To The Haldimand Press
DUNNVILLE—It was an affair of the heart, literally, at author Rick Prashaw’s Soar, Adam, Soar book reading at the Minga Café last week.
Beside Prashaw, whose Dad (Dick) and grandmother (Ethel) hailed from Dunnville, was John Dickhout, a professional actor and himself a former resident of Dunnville. Dickhout is the heart recipient of Prashaw’s late son, Adam, 22, who died in 2016 after a seizure-related drowning.
Soar, Adam, Soar is the tale of a father’s love and of a son’s courage to live life to the fullest despite medical and gender identity challenges. Incredibly, Adam’s mother intuited she was carrying a boy during the pregnancy. The parents called their child Adam in the womb and even after a doctor announced them parents of a “beautiful baby girl” at the birth, they decided to legally name the child Rebecca Danielle Adam Prashaw.
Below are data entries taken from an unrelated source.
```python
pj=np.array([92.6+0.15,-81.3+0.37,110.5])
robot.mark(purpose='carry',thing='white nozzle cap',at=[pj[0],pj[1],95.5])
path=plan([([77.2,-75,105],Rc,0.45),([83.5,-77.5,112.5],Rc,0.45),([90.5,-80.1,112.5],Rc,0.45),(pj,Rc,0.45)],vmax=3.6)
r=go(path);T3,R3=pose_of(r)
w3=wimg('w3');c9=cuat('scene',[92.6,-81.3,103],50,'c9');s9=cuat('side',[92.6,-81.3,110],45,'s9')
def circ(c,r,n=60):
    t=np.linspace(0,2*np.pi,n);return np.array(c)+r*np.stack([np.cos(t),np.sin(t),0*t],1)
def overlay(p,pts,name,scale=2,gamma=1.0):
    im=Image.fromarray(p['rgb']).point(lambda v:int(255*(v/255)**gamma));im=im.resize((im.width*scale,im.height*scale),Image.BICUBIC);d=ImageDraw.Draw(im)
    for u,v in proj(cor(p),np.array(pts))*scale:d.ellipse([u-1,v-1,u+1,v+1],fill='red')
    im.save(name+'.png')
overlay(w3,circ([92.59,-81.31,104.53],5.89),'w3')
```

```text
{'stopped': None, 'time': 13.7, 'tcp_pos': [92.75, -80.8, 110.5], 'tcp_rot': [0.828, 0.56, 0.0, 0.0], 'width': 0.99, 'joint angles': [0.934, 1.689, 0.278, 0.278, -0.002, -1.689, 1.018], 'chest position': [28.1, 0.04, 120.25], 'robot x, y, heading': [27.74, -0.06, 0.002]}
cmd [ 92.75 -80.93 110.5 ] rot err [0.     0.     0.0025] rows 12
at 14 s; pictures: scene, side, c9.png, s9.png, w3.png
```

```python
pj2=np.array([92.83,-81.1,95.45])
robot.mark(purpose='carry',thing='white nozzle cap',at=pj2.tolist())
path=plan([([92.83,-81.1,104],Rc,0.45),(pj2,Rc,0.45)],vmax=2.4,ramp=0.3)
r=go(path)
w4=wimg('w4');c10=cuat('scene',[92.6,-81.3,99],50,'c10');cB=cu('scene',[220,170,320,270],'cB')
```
Several local relatives of the author and actor were among the 45 in attendance hearing how, despite Ontario anonymity rules for organ donors and recipients, Dickhout cleverly identified his donor and hatched a plan to introduce himself. Dickhout shared how he woke from his transplant determined to know his donor’s identity. First, he wrote a “heart-filled” three-page anonymous letter to Prashaw.